Many who've been in the workforce for some time know it's not easy to work with people you don't really know outside the workplace. Sometimes, it's just a small group of individuals, sometimes it can be dozens but in most environments, especially in manufacturing, that group can mushroom into hundreds of people we work with.

We all need employment. I've had several jobs and worked for a dozen employers over the years. Practically everywhere I've worked, the management would often refer to the employees as family and to address each other as brothers and sisters. Unions are famous for addressing their members like that. I suppose it's OK but the truth of the matter is, just like the title of the video suggests, your co-workers are not your friends. They are co-workers that you work with 8 hours a day and then you go home to your real family and friends.

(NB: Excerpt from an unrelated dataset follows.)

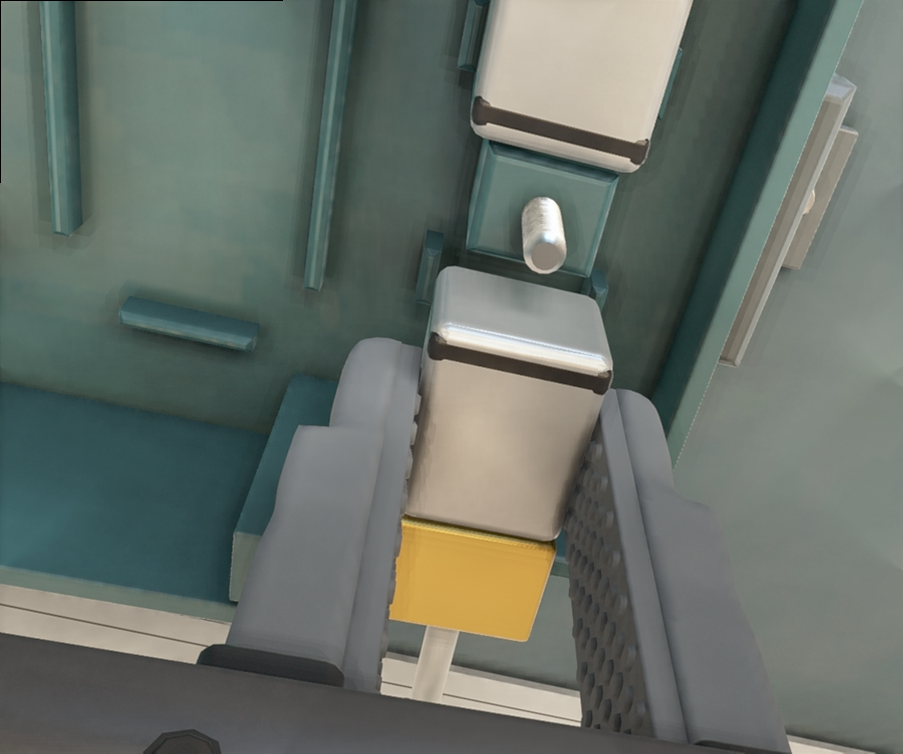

The narrator of the video explains that he took on a new HR assignment for a company in a new town where he didn't know anyone. Over some time, he became friendly with an employee on the floor who seemed nice and respectful. He was asked how he liked his new surroundings and replied that he liked it but because he didn't know anyone, he felt a little bored and lonely. His new 'friend' then invited him to tag along on Saturday night and have a few beers at a local bar where this 'friend' would be joining up with his friends.

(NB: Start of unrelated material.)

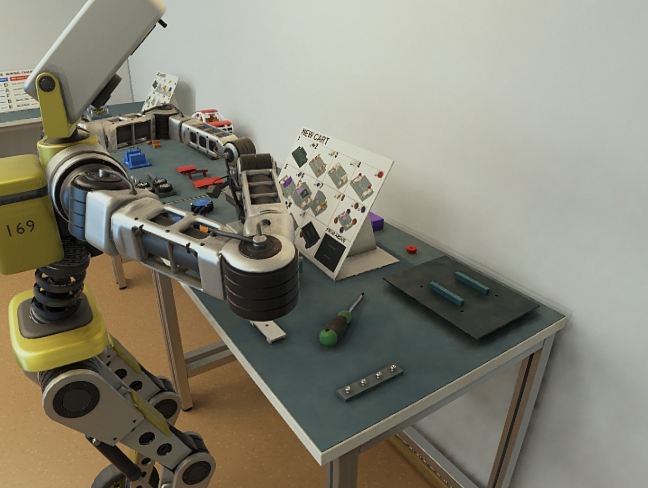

The narrator said he saw nothing out of the ordinary and thought it would be a great opportunity to make new friends outside the workplace. After a couple of drinks, his 'friend' casually asked, 'what do you think of so and so', a supervisor who was working his way up the ladder and had just started a new role. In so many words, he replied by saying the guy was new at the job and it takes time to get into the swing of things and get past the learning curve. The subject then changed and the rest of the night was enjoyable.

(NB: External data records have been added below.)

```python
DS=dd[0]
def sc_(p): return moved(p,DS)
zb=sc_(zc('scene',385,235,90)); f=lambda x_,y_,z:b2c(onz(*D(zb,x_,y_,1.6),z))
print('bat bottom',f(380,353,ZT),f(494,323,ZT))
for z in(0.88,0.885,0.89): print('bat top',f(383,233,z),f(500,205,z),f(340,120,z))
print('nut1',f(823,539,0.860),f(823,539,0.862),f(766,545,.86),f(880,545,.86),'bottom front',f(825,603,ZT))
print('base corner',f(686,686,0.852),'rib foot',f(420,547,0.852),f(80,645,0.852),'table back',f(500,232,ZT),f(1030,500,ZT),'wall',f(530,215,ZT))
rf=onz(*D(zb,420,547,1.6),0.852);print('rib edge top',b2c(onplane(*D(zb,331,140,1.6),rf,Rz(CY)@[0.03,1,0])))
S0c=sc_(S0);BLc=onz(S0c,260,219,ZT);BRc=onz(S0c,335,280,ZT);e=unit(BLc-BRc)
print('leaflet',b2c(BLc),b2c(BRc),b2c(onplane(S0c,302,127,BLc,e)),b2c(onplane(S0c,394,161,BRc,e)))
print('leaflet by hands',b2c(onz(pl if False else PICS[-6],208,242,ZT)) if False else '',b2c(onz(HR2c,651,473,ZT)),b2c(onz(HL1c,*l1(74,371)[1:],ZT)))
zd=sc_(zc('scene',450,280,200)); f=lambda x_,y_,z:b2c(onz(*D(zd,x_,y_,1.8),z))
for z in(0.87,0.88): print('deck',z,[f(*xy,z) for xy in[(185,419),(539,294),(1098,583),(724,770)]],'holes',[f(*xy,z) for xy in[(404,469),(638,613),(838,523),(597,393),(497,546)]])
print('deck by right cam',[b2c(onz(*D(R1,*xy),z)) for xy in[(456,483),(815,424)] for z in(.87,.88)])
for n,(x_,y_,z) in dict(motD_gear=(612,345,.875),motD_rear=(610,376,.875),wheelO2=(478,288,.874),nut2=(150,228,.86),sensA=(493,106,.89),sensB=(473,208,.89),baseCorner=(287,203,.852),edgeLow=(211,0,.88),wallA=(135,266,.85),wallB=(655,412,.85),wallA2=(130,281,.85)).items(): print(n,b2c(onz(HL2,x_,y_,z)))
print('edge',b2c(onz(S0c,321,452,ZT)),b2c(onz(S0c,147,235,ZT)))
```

Come Monday morning though, he was immediately called into the office by his manager who said that someone complained that 'you said this and that about so and so'. In an instant, he figured out what had happened. He realized he'd been set up by this supposed 'friend' and that he'd been 'stabbed in the back'. He explained to his boss what happened and what he actually said, which was appropriate and apologized to the new supervisor as there was really no wrongdoing.

As for that 'friend', he stayed clear of him from then on and saw it as a valuable lesson, hence the title of his video, 'Your co-workers are not your friends'. He reminds viewers to be careful what you say to your co-workers. They may seem nice and friendly and often times they generally are but unfortunately, far too many are not trustworthy at all and sometimes can be quite dangerous.

You know the old saying, 'Loose Lips Sink Ships!' It's very prudent to be mindful of what you say to your co-workers about yourself and your personal life and to be especially mindful of what you might say about other co-workers because there will always be one in the crowd that's eagerly ready to throw you under the bus and run straight to management to complain so it's a good idea to avoid gossip and not hang out with a group of gossipers. As soon as you turn your back, they'll be gossiping about you too!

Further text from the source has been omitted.